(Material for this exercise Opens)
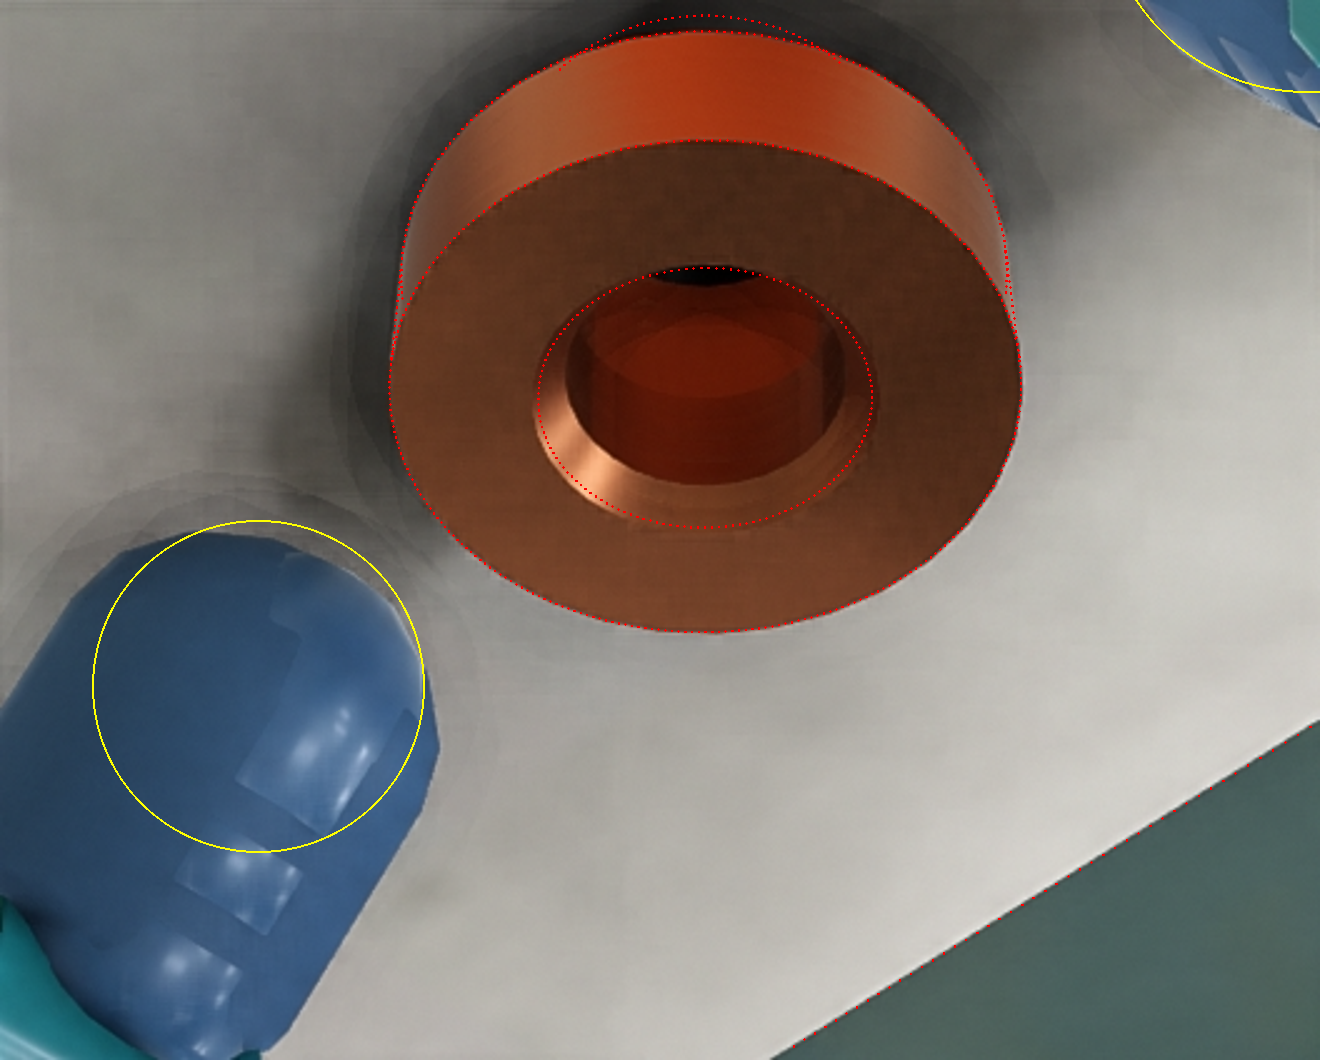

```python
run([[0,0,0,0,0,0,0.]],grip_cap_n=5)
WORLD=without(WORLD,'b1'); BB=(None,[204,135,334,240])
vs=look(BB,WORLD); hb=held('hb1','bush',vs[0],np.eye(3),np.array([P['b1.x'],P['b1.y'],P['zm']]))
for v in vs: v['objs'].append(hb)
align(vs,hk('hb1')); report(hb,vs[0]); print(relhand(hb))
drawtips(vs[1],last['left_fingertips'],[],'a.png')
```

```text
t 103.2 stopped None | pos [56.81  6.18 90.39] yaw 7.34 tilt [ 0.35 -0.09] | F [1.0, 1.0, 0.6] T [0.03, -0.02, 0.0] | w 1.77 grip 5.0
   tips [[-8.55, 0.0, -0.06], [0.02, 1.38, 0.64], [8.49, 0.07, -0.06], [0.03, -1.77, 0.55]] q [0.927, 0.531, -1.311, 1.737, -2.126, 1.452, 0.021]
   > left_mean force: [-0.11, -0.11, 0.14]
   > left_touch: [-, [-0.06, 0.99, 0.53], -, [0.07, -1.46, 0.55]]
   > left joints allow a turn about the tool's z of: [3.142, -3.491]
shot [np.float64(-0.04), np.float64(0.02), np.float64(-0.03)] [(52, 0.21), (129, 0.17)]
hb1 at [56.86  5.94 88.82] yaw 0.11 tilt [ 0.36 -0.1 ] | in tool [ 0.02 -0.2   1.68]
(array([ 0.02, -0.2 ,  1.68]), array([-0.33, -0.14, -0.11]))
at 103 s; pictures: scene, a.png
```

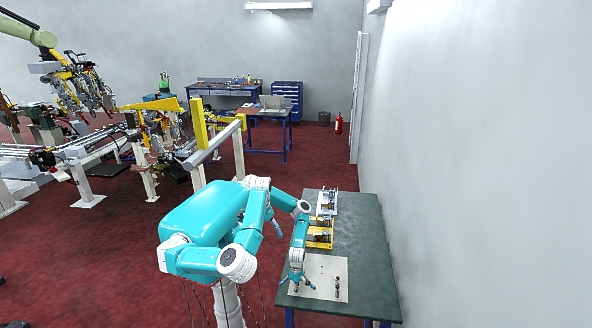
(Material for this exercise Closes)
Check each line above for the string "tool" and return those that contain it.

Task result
   > left joints allow a turn about the tool's z of: [3.142, -3.491]
hb1 at [56.86  5.94 88.82] yaw 0.11 tilt [ 0.36 -0.1 ] | in tool [ 0.02 -0.2   1.68]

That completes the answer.